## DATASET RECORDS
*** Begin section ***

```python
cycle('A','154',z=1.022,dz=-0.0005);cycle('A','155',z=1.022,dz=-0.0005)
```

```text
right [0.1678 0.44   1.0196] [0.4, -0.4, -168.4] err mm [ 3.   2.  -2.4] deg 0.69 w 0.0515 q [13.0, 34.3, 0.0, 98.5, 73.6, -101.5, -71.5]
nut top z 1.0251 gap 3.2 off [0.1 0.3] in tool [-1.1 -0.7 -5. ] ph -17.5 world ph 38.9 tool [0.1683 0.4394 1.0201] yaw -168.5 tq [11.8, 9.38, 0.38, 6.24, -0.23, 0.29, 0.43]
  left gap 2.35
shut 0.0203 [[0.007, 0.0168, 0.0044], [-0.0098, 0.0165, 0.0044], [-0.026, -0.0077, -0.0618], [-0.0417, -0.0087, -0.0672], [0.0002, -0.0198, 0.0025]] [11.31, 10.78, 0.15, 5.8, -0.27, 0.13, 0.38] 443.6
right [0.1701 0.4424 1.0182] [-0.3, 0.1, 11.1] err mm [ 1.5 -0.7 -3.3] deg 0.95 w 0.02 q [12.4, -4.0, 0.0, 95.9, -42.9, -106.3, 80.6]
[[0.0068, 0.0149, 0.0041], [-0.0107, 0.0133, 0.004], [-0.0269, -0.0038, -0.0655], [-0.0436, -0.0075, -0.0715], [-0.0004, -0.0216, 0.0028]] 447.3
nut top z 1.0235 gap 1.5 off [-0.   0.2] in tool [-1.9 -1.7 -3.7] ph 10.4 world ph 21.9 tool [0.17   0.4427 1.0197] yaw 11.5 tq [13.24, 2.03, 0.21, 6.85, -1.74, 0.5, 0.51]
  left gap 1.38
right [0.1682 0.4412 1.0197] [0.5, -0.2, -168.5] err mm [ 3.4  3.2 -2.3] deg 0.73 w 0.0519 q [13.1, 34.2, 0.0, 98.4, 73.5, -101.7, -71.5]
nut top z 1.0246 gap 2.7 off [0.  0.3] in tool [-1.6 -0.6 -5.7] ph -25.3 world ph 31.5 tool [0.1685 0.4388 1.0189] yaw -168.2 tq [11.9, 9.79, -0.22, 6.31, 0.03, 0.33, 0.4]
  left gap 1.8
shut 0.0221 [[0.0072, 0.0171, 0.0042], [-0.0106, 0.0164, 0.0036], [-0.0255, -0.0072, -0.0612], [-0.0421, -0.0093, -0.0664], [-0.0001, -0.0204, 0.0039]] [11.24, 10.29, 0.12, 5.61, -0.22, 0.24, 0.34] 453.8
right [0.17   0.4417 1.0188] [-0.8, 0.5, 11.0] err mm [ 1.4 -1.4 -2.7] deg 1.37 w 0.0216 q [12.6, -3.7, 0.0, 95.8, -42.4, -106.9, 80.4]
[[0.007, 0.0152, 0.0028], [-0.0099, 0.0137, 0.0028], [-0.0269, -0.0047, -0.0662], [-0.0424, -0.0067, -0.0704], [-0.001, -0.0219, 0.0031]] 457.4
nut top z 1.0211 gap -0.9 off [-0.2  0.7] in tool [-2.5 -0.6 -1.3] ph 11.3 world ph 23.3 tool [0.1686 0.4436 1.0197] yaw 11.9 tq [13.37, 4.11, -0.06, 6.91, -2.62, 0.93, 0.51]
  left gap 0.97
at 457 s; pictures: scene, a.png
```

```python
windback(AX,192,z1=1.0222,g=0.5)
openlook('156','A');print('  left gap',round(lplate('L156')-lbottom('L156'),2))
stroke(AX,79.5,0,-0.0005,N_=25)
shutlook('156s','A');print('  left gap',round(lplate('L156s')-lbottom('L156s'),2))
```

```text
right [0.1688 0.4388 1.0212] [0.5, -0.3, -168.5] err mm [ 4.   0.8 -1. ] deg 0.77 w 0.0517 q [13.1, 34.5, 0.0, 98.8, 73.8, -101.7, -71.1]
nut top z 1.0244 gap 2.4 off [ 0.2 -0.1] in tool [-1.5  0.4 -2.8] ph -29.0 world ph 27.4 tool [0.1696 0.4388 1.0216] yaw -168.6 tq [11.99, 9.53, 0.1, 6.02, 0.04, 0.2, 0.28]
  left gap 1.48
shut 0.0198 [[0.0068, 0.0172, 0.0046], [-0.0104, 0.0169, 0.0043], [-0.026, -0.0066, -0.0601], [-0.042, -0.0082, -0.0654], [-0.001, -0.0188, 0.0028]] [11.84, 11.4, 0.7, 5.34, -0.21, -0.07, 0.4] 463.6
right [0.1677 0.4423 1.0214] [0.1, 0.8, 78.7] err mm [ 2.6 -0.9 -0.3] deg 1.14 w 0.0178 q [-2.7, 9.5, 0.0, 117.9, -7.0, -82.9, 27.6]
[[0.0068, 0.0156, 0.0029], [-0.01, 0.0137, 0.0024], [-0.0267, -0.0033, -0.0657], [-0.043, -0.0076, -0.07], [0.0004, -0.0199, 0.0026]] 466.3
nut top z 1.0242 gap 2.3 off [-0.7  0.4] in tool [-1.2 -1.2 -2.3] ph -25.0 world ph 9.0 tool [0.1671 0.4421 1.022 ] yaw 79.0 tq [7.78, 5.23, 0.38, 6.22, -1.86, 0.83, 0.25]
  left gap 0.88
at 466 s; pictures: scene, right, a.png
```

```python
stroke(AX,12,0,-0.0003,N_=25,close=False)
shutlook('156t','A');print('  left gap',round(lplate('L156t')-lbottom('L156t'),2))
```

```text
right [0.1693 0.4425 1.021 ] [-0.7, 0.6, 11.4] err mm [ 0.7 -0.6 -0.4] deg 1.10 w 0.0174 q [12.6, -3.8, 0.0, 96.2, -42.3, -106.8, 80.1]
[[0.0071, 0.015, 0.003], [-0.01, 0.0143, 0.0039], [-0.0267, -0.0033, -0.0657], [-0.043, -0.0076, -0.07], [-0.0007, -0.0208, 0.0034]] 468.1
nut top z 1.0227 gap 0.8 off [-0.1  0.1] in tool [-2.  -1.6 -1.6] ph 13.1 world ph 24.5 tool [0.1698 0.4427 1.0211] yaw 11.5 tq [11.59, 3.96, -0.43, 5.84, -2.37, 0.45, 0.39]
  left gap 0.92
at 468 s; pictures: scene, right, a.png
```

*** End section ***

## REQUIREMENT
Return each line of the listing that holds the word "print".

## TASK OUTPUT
openlook('156','A');print('  left gap',round(lplate('L156')-lbottom('L156'),2))
shutlook('156s','A');print('  left gap',round(lplate('L156s')-lbottom('L156s'),2))
shutlook('156t','A');print('  left gap',round(lplate('L156t')-lbottom('L156t'),2))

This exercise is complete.